Sony's Rootkit Creates a Legal Fiasco

As if Celine Dion's voice wasn't bad enough, one of her albums poses a major security threat to computer users. When inserted in a PC, the CD installs an insidious piece of software known as a rootkit--an application that hackers typically use to implant viruses and trojans on victims' computers.

What's strange is that Sony BMG, the album's label, purposefully included the software, known as XCP, on nearly 20 of its titles. Developed by U.K.-based First 4 Internet, XCP does in fact protect CDs from illegal duplication. It disables the users ability to burn multiple copies of protected CDs and tracks users listening habits. However, it also enables Sony to secretly collect information about a computer user, opens a backdoor for hackers, can disable a computer's CD-ROM drive and causes a computer's hard drive to burnout in one-third of its normal lifespan.

"Sony was saying they used this technology to be a speed bump to piracy," says Cindy Cohn, legal director of the California-based Electronic Frontier Foundation (EFF), a digital consumer-advocacy group that has sued Sony over the damage the rootkit causes. "What they really put forth was a land mine."

With litigation pending in multiple jurisdictions, Sony is feeling the heat of the firestorm it created. Now the rest of the music industry sits poised, watching Sony's fiasco unfold to determine whether they can make use of the rootkit in their anti-piracy efforts.

"I am quite sure that the other record companies are sitting and watching to see what the fallout is of this and to see if this is something they can implement or if they should stay away from it," says Brad Gross, a partner at Becker & Poliakoff in Fort Lauderdale, Fla.

Keeping Watch

What these other companies will be watching is the mountain of litigation that began piling up in Sony's inbox less than a week after users discovered the rootkit. While Sony was trying to calm the media frenzy, plaintiffs' attorneys were gathering class action participants. Lawyers have filed suits in California, New York and Italy.

"You are starting to see a situation here where companies have to be careful not to promote their own IP rights to a level superior to that of the customer," says Scott Kamber, a New York attorney who represents a class of consumers who purchased CDs containing the rootkit. His complaint alleges that Sony violated the Federal Computer Fraud Law and committed common law trespass and common law fraud.

The fact that the software relays information back to Sony about the user's listening habits and IP address also may create significant liabilities for Sony.

"If Sony's rootkit reports more specific information and transmits it back to Sony or performs some record-keeping function that crosses the line from protection to some privacy invasion, then Sony is going to have a problem," Gross says.

In addition to the consumer class actions, Texas' attorney general has filed suit alleging that Sony's use of XCP violates the state's anti-spyware law. The law allows the state to recover up to $100,000 in damages for each violation, of which the attorney general says there were thousands.

Despite Sony's legal troubles, the music and movie industries will still seek ways to use the powerful technology of the rootkit to protect their IP. As rootkit technology becomes more prevalent, companies need to take action to ensure that their computers do not become susceptible to the software's unintended effects.

Computer Rules

It is not only consumers who are worried about the dangers of rootkits.
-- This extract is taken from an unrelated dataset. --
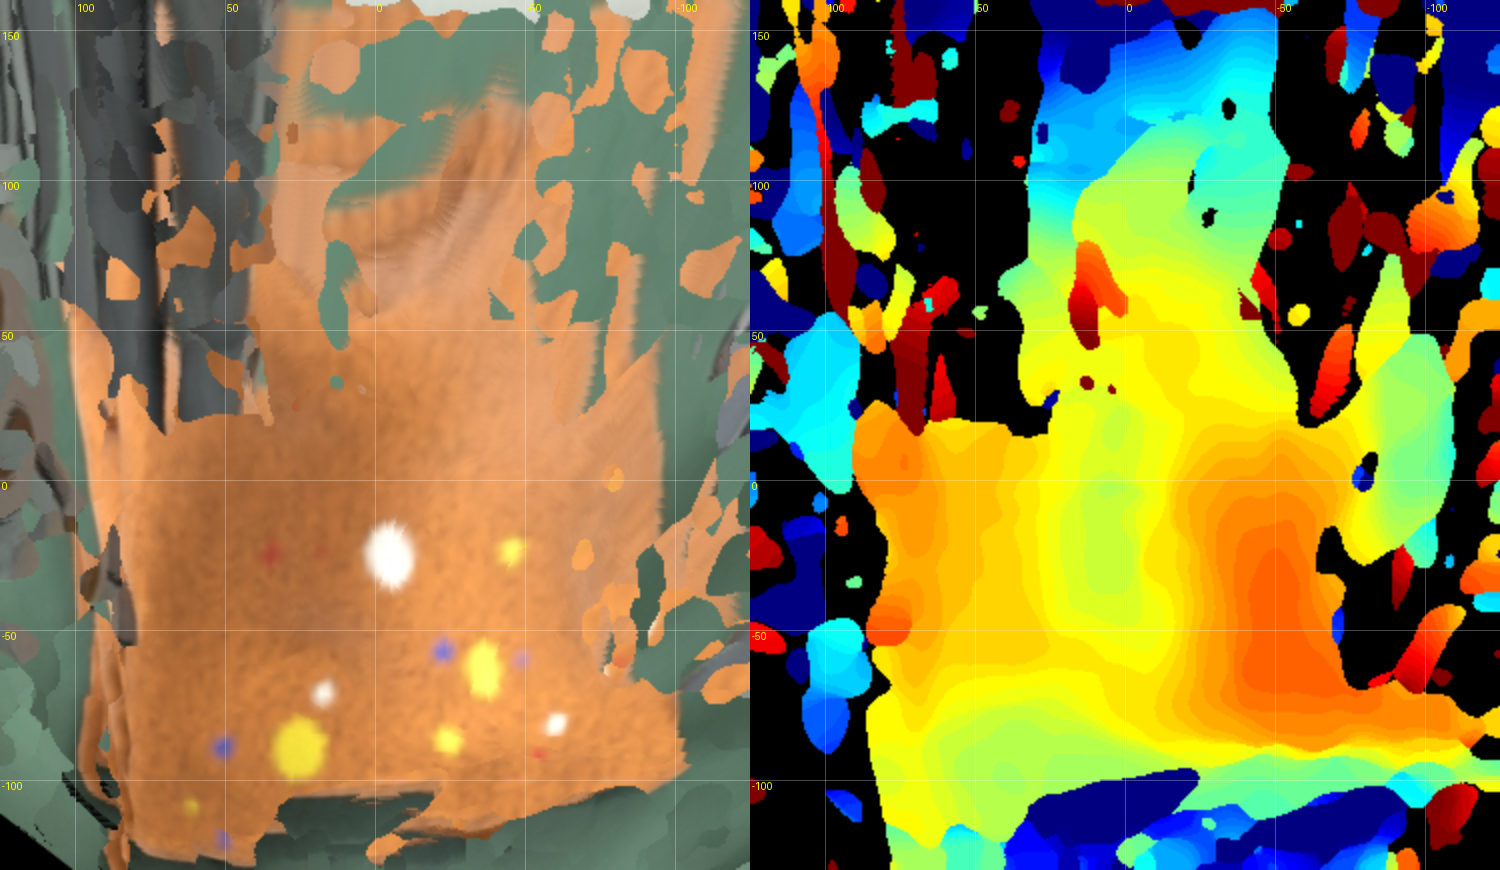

Any employee mindlessly popping an album into a company PC could potentially open the company up to massive liabilities. A chief concern is hackers taking advantage of these rootkits to steal and manipulate private company information.

"Hackers can use these systems to send spam or gather credit card information," says Sam Curry, vice president of security management at Computer Associates. "They also can rent out system as dedicated computer networks against the will of the user."

Rootkits create another cost to companies besides legal liability. Uninstalling rootkits is a challenging process, one that even a skilled IT technician may find difficult to do without damaging the system's hardware.

"When getting rid of a rootkit, in some cases the drives themselves are entirely disabled," Gross says. "So now you have a network going down because employees were doing seemingly harmless things. It's a lesson to be learned."

For most companies the simplest solution is to ban employees from playing CDs on their computers.

"Companies should not only list impermissible uses of office computers but also list permissible uses so that ambiguity is reduced," Gross says. "Employers really have to take an audit of what their computer usage policy says and how it can be improved."